Arthur tersenyum. Mengherankan, memang—wajah yang biasanya cemberut atau marah atau datar itu tersenyum lembut seperti ini.

"George, aku kemari bukannya tanpa alasan." Ia bergumam lirih sambil menyenderkan kepalanya pada dada George.

"…ya."

"Aku… aku… aku mengundangmu untuk menghadiri pernikahanku dengan Alfred."

Kini

Ia tersenyum di hadapan Alfred dan Arthur. Yang lebih dulu disebut berdiri bangga, yang selanjutnya menunduk tak berani menatap George.

"Selamat, ya, kalian berdua." Senyum George. "Jaga bocah ini baik-baik, Al."

"Ya, George." Al mengangguk dan menjabat tangan George. "Terima kasih."

"Aku boleh mengobrol berdua dengannya?" George mengedikkan kepala kepada Arthur.

"Silakan, aku juga ada urusan dengan Matt dan Gil." Si mata biru mengangguk dan mendorong Arthur ke arahnya. "Nanti datangi aku, ya, dear."

Kini mereka berdua. George tersenyum bangga menatap Arthur—yang memandangnya sedih.

"Jangan menatapku seperti itu, bodoh." Ia menjitak Arthur. "Berbahagia ya, dengan dia."

Arthur tidak menjawab—melainkan mendorongnya ke dinding dan menciumnya singkat.

"Maafkan aku."

"Akan kumaafkan kalau kau menikmati sisa hidupmu dengan dia."

"Tapi—"

George mengusap kepalanya.

"Aku senang kalau kau senang, oke?"

Arthur mengangguk, terpaksa.

Dilihatnya George melangkah keluar gereja, melambaikan tangannya.


Kini

Arthur menatap album fotonya. Foto ketika ia masih SD, SMP, SMA, perguruan tinggi, foto pernikahannya…

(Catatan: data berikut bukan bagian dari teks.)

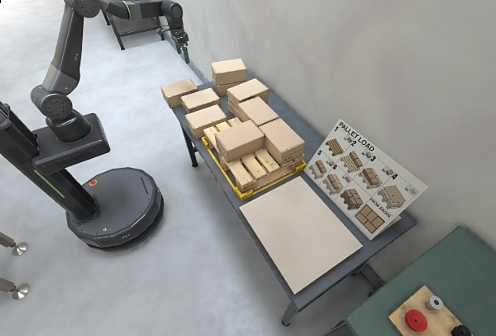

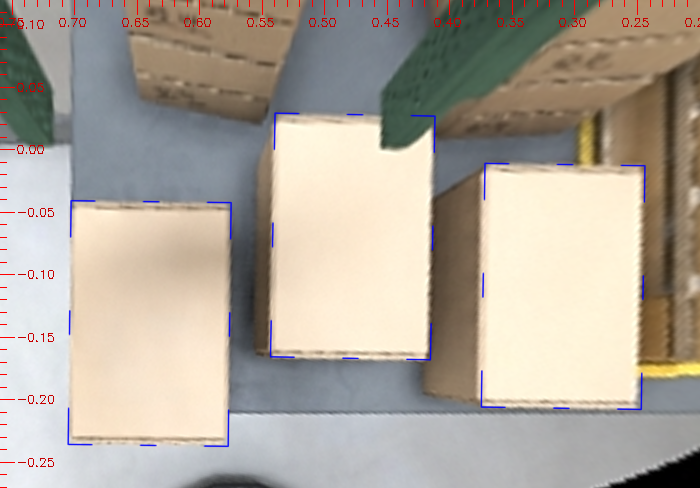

Mencari mata hijau itu. Yang menatapnya penuh sayang. Yang pernah mencerminkan kesedihan mendalam tapi disembunyikannya dan ditampakkan perasaan menerima.

"Maaf," gumamnya. "maaf. Maaf. Maaf."

Ia merindukan George.

Sejak saat George menghadiri pernikahannya, sejak saat George membalas ciumannya dengan penuh perasaan, sejak saat ia melambaikan tangannya dari gereja, Arthur tak pernah melihat lelaki itu lagi.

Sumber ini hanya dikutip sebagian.